Billy Sure Kid Entrepreneur Is NOT a SINGER! Read online

Page 4


  A few moments later, Gemma pokes her head into the green room.

  “All right, everyone. It’s showtime,” she says. “I’m going to head onstage, then bring each of you on one by one. Good luck!”

  She scurries out and tells us that we can watch the show on the giant monitor in the green room. Just as I’m about to ask where the monitor is, it drops down from the ceiling! An ENORMOUS TV screen fills the wall! Then, just like that, the screen goes dark and the spotlights pop on, sweeping left and right, up and down.

  An announcer with a really deep voice speaks: “Good evening, and welcome to Sing Out and Shout! Introducing your host—

  international film star Gemma Weston!”

  The studio audience applauds loudly. People whoop and whistle and a couple even scream for Gemma. A few of them are wearing costumes from their favorite Gemma movie roles!

  “Hello, hello!” Gemma calls out. “Welcome to night one of Sing Out and Shout. I think you are in for an entertaining evening. Here’s how the show is going to work. We’ve invited six of your favorite celebrities to come out and sing tonight. Here’s the catch: They aren’t professional singers, so who knows what hidden talents or major upsets we’ll see up on this stage. At the end of the night, after we tally the judges’ votes and the votes from the live studio audience and the viewers at home, two contestants will be eliminated.

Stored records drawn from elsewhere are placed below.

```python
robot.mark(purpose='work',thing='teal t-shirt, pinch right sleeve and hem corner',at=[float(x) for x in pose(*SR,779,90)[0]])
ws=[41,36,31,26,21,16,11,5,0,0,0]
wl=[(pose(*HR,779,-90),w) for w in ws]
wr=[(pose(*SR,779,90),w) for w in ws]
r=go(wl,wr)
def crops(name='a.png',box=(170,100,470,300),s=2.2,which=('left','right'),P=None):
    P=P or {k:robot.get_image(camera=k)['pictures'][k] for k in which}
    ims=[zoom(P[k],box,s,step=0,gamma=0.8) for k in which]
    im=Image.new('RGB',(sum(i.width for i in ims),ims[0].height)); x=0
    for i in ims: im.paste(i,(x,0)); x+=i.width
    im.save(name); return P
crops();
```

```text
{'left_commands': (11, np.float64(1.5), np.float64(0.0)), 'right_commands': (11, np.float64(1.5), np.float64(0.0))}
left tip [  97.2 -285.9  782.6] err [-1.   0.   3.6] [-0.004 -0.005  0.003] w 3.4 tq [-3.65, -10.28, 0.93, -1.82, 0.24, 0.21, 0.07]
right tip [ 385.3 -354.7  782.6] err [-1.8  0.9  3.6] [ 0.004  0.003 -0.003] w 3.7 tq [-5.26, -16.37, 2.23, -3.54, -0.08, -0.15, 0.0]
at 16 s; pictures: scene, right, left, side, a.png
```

  “Tomorrow, the remaining four will sing again, and again two contestants will be eliminated. Then on Sunday night, the final two contestants will sing against each other in an epic TV duet! The winner will donate the prize money to his or her favorite charity.

  “Before our first contestant comes out, let me introduce you to our celebrity judges. You’ve already met one judge—me!”

  The audience cheers wildly again. Then the spotlight and the camera swing over to the judges’ table on the side of the stage.

  “Judge number two knows a little bit about singing. Let’s hear it for recording superstar Dustin Peeler!”

  A huge roar, mixed with a few high-pitched shrieks, erupts from the audience. Then a chant begins: “Dustin! Dustin! Dustin!”

  A close-up of Dustin appears on the screen. He waves and blows kisses to the crowd. It’s incredible how natural he is at all of this. I wonder how many times Dustin has been on TV.

  Gemma continues.

  “Our third judge also knows quite a bit about music. Please welcome music critic Nicholas Campbell!”

  There’s less cheering for Nicholas. It seems like everyone is a little intimidated by him—just like I was. He does smile, though. Or at least, I think he smiles.

  Gemma cuts to a commercial break. But it isn’t a break for the studio audience. Here’s a fun showbiz fact—TV hosts entertain their live audiences with jokes and stories while commercials run on your TV at home. This time Gemma answers questions about Alien Zombie Attack!

  “So when’s the movie coming out?” asks a boy in the audience.

  “Next month,” Gemma tells him, smiling.

  Huh. I hadn’t realized it was coming out so soon!

  She answers a few more questions—tells a teenage girl what it’s like having to keep quiet when filming a movie to avoid spoilers, and how excited she is to host this TV show. Then we’re back on air. Gemma counts down and the spotlight flashes up!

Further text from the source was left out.